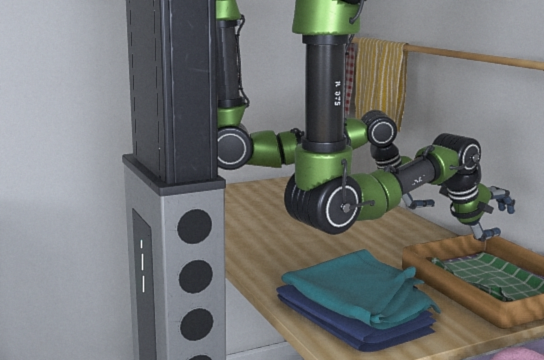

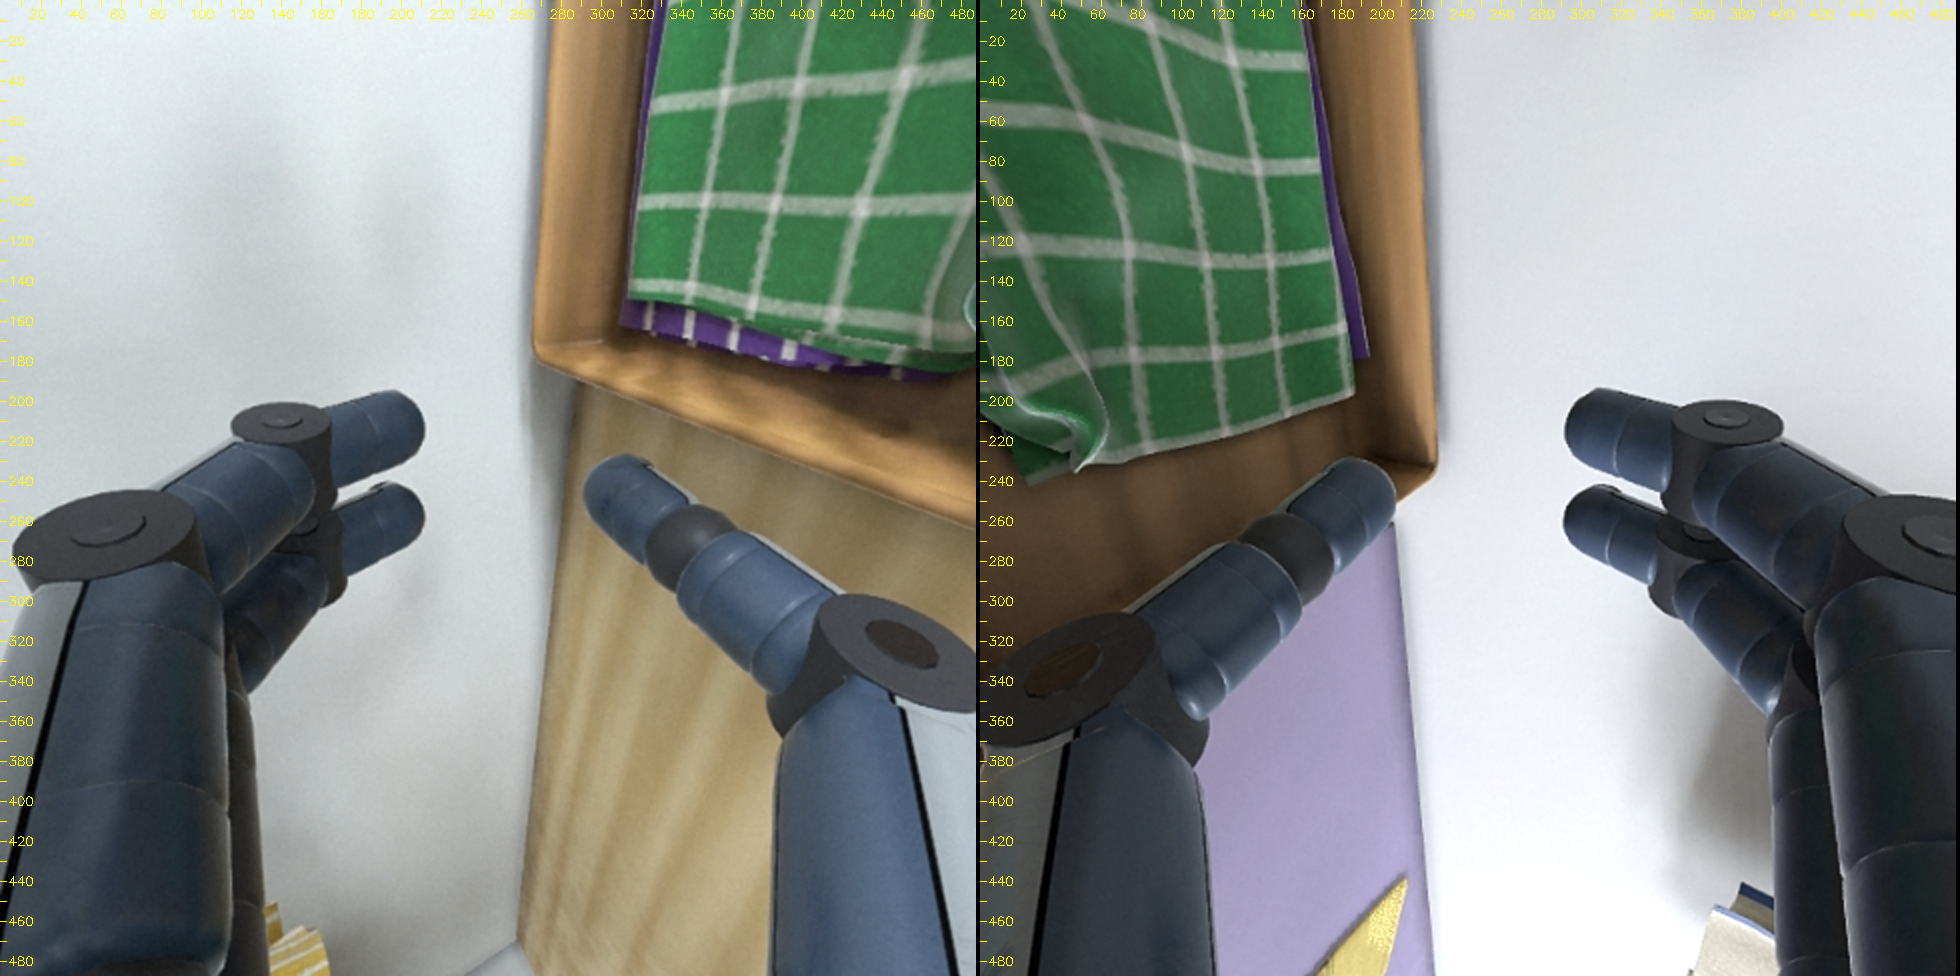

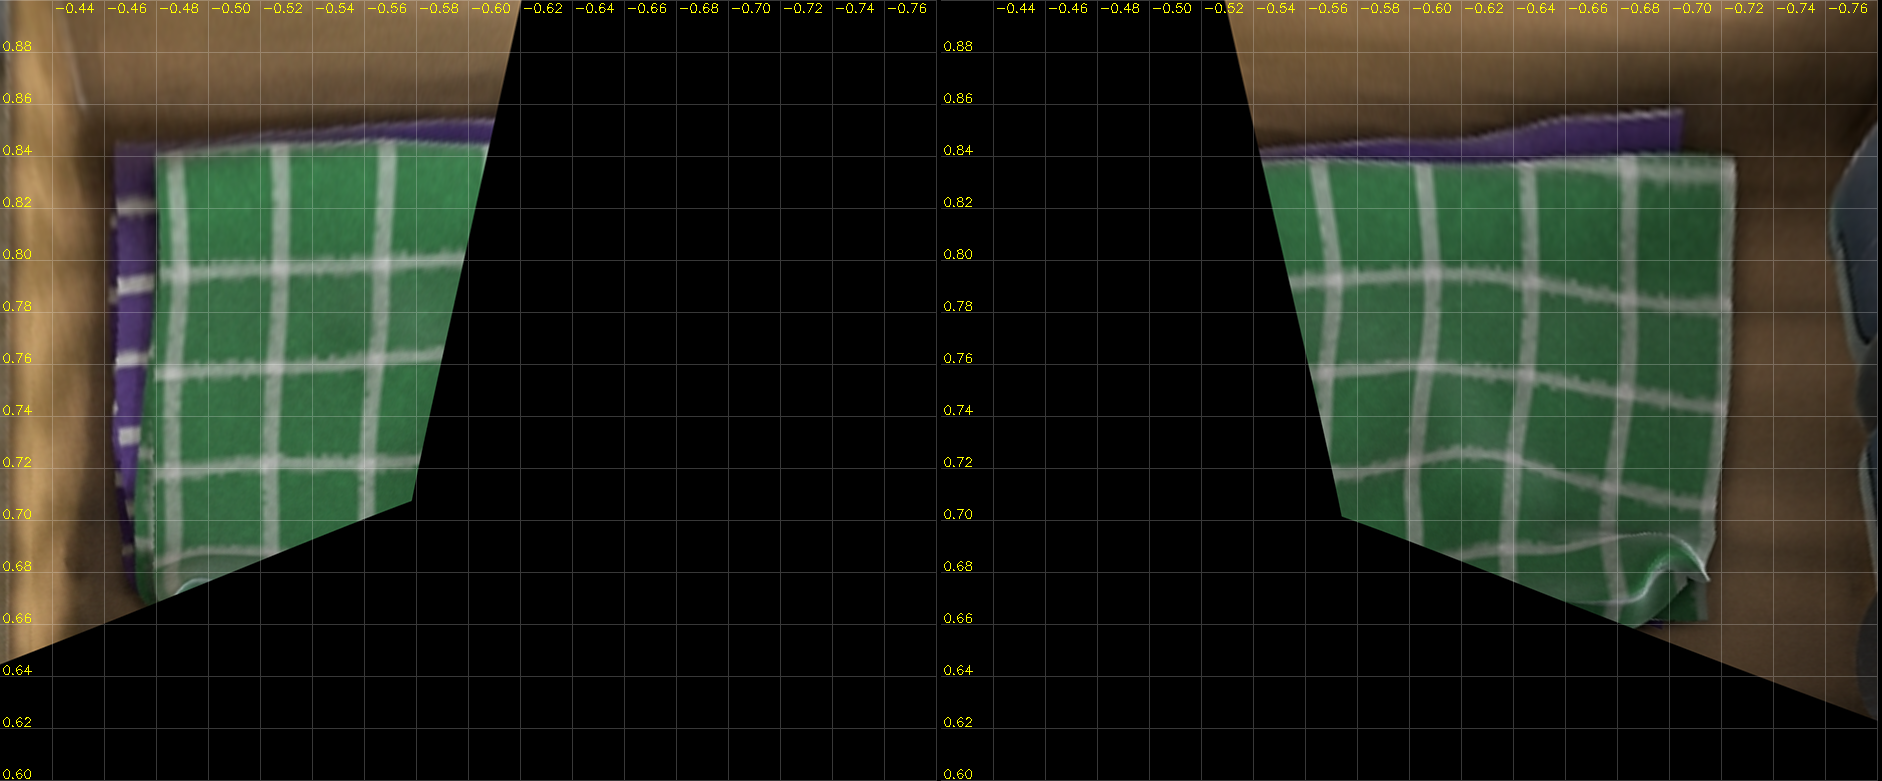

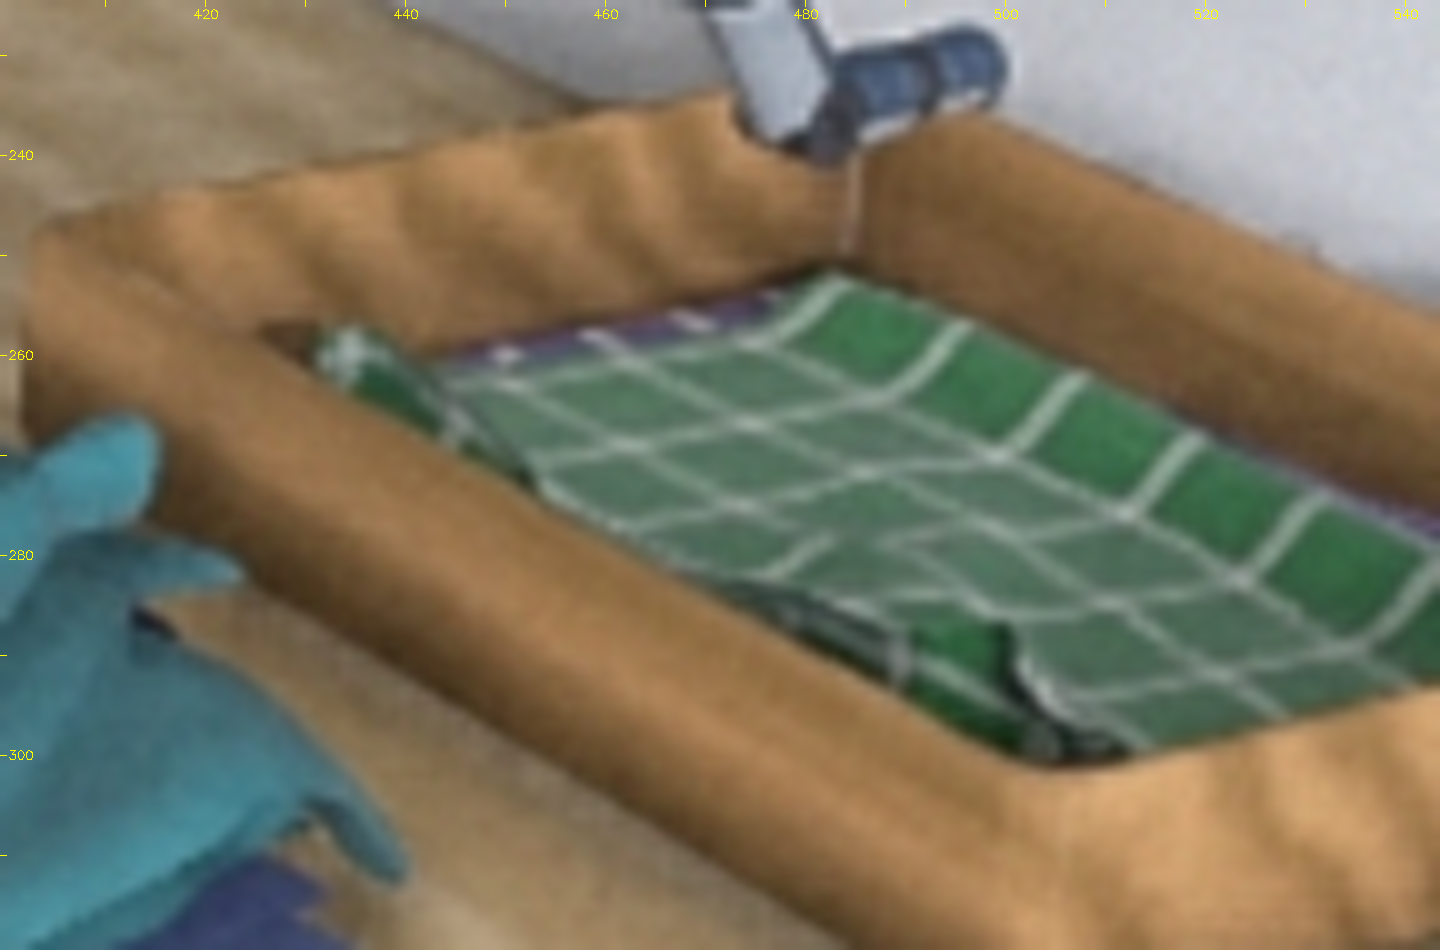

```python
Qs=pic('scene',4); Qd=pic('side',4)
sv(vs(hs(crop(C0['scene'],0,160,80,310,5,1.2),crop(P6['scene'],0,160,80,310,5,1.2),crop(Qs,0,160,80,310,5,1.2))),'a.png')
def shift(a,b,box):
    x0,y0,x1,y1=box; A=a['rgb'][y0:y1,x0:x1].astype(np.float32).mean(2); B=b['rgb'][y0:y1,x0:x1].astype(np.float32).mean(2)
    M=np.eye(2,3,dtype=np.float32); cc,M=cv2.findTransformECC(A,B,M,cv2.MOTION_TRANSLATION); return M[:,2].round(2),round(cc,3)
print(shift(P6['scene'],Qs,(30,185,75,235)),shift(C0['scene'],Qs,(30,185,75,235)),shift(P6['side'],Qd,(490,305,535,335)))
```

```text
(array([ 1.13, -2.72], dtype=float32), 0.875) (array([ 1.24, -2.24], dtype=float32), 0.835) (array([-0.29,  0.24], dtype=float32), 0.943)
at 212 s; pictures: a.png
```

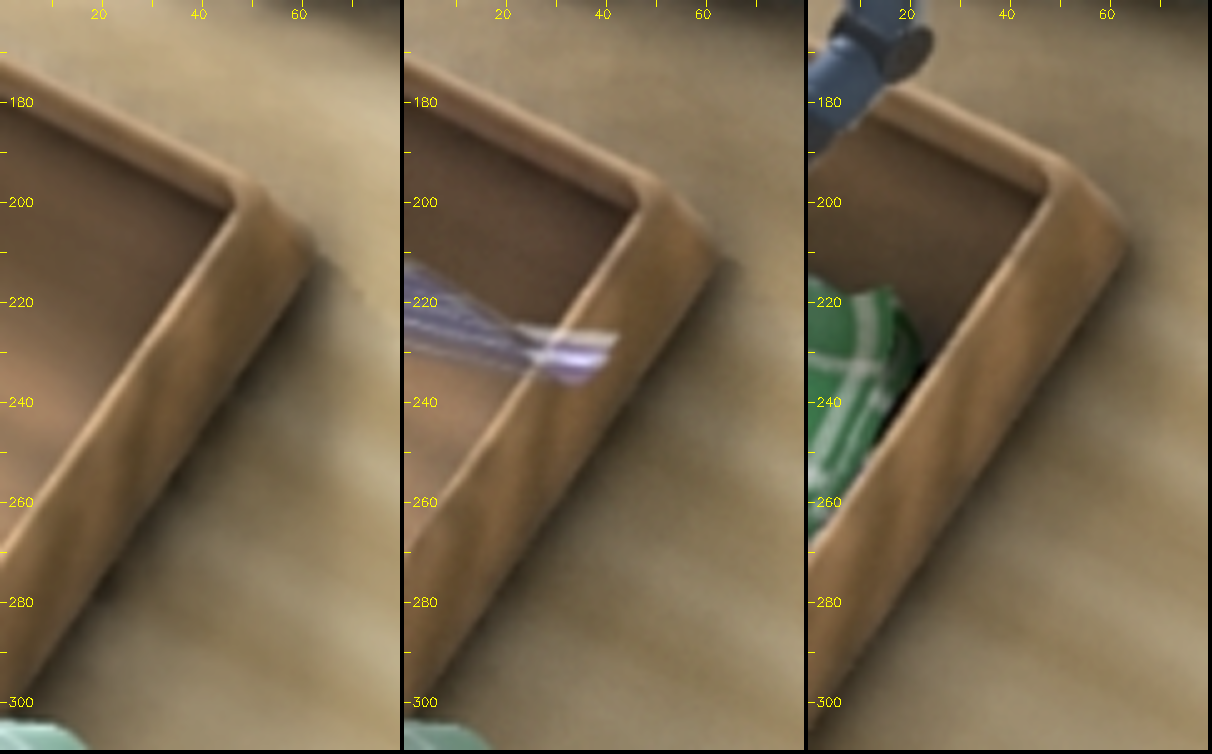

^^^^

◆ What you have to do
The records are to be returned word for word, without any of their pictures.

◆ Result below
```python
Qs=pic('scene',4); Qd=pic('side',4)
sv(vs(hs(crop(C0['scene'],0,160,80,310,5,1.2),crop(P6['scene'],0,160,80,310,5,1.2),crop(Qs,0,160,80,310,5,1.2))),'a.png')
def shift(a,b,box):
    x0,y0,x1,y1=box; A=a['rgb'][y0:y1,x0:x1].astype(np.float32).mean(2); B=b['rgb'][y0:y1,x0:x1].astype(np.float32).mean(2)
    M=np.eye(2,3,dtype=np.float32); cc,M=cv2.findTransformECC(A,B,M,cv2.MOTION_TRANSLATION); return M[:,2].round(2),round(cc,3)
print(shift(P6['scene'],Qs,(30,185,75,235)),shift(C0['scene'],Qs,(30,185,75,235)),shift(P6['side'],Qd,(490,305,535,335)))
```

```text
(array([ 1.13, -2.72], dtype=float32), 0.875) (array([ 1.24, -2.24], dtype=float32), 0.835) (array([-0.29,  0.24], dtype=float32), 0.943)
at 212 s; pictures: a.png
```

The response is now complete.